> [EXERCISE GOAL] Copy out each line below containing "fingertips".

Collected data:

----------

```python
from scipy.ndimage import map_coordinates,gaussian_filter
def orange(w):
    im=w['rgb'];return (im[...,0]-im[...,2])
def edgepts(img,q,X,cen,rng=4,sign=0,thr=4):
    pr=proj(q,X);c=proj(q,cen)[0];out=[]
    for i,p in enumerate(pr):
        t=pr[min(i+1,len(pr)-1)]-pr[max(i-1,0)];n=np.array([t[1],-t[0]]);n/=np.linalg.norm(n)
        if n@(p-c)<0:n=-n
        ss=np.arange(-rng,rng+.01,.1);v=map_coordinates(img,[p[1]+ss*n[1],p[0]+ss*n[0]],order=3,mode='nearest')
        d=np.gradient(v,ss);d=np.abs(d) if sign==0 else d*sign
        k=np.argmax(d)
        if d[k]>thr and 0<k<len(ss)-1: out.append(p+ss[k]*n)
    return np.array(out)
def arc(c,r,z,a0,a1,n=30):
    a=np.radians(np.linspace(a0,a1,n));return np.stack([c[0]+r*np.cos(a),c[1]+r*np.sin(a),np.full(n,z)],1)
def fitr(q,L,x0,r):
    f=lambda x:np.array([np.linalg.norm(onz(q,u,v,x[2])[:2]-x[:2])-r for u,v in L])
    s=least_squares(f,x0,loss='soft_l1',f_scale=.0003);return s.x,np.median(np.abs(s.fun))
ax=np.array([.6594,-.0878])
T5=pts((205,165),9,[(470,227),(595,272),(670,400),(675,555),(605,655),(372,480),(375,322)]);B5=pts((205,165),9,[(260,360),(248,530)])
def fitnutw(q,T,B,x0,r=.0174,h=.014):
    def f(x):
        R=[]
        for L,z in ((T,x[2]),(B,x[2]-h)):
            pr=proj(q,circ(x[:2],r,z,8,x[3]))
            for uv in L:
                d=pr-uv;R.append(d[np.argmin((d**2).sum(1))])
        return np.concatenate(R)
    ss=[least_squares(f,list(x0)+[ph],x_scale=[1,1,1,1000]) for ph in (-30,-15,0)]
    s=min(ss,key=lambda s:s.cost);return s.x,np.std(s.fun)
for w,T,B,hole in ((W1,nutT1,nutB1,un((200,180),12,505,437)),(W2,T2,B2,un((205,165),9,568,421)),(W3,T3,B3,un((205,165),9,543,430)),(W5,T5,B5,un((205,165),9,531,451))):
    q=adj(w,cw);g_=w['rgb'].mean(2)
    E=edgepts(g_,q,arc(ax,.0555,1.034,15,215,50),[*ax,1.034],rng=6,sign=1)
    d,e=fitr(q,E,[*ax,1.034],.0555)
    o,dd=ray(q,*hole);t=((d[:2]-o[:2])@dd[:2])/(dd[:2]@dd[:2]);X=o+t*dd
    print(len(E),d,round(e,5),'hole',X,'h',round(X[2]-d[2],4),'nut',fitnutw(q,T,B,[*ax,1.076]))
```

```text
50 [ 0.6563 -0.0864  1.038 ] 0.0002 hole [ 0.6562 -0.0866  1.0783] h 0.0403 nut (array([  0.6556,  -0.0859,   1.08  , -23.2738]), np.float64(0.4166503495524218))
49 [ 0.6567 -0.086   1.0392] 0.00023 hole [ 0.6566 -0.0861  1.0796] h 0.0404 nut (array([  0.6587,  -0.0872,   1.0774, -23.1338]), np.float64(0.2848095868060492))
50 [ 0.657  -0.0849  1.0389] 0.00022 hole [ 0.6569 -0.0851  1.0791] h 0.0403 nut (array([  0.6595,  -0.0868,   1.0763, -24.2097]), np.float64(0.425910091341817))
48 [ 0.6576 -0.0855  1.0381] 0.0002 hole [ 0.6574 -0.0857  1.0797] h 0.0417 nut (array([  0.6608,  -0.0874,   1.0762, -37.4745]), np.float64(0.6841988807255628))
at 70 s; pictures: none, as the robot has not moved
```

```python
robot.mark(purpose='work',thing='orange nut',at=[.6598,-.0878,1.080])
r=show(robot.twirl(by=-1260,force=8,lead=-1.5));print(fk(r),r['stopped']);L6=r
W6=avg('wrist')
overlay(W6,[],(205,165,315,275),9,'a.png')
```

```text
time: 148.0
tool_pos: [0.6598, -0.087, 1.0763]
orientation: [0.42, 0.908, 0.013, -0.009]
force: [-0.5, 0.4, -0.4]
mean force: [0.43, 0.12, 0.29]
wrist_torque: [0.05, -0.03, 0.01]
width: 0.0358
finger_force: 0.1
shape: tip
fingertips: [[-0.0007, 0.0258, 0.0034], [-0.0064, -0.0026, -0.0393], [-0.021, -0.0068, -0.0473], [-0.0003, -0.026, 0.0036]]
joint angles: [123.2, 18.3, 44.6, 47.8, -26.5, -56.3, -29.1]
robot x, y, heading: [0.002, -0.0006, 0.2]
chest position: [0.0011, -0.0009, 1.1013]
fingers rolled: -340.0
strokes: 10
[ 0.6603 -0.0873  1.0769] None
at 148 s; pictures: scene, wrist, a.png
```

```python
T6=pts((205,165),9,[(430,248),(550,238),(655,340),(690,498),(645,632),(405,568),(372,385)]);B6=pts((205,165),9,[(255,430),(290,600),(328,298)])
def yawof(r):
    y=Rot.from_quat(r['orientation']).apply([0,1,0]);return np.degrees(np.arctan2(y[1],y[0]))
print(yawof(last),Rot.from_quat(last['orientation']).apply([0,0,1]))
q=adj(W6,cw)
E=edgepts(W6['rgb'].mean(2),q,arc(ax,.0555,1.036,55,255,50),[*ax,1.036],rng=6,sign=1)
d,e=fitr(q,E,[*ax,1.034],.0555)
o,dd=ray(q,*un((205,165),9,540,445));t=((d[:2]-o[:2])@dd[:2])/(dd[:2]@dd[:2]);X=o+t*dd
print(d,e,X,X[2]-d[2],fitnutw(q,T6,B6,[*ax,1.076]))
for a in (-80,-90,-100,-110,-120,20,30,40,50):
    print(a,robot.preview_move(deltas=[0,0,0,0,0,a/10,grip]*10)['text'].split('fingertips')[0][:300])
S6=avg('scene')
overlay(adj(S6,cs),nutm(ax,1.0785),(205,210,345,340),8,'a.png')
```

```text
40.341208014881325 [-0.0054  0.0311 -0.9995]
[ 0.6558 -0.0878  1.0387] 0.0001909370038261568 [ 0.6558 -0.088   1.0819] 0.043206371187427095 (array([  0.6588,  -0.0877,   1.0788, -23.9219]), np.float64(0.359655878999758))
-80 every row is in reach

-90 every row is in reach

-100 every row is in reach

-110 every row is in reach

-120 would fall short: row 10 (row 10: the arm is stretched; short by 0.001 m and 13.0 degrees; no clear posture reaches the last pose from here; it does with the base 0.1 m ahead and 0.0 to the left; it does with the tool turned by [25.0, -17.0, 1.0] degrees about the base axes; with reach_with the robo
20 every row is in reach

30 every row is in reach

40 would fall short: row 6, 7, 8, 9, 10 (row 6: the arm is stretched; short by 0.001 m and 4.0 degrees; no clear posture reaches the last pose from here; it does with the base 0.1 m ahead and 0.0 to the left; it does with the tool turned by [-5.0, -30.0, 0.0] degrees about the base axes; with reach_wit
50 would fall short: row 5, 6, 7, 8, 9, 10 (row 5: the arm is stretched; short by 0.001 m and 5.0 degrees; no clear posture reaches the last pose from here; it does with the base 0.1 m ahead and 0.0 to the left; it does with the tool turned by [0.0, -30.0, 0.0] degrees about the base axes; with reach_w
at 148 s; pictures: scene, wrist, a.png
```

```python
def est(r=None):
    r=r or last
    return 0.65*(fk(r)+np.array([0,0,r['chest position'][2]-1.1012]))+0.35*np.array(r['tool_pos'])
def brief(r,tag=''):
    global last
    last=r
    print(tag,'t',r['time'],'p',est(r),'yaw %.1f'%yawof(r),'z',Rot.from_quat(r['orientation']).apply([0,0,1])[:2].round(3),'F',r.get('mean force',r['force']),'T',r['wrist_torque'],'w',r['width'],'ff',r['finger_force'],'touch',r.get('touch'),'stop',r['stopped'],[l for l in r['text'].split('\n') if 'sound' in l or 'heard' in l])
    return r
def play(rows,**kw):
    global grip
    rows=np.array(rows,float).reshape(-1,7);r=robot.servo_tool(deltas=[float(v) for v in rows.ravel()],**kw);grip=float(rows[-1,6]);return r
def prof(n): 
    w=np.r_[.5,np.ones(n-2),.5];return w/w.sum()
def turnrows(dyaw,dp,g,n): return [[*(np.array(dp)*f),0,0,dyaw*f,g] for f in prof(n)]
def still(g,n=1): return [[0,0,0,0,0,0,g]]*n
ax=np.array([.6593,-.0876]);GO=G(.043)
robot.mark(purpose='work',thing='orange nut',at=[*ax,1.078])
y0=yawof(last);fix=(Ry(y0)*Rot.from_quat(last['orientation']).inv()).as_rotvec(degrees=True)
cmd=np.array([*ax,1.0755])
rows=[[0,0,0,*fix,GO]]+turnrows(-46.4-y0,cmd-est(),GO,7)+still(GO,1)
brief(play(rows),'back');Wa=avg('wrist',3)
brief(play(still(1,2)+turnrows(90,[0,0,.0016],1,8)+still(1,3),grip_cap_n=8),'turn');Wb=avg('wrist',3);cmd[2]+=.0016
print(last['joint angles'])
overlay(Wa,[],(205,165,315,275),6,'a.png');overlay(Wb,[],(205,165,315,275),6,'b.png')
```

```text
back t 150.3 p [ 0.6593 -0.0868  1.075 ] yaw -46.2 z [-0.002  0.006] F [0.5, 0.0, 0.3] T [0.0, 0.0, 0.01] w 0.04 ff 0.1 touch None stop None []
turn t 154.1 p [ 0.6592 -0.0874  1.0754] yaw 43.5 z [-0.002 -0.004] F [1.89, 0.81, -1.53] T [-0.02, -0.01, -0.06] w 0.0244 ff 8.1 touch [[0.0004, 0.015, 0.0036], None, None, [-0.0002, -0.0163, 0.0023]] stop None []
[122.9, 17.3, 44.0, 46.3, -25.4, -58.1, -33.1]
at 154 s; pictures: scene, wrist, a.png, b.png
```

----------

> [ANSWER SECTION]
fingertips: [[-0.0007, 0.0258, 0.0034], [-0.0064, -0.0026, -0.0393], [-0.021, -0.0068, -0.0473], [-0.0003, -0.026, 0.0036]]
    print(a,robot.preview_move(deltas=[0,0,0,0,0,a/10,grip]*10)['text'].split('fingertips')[0][:300])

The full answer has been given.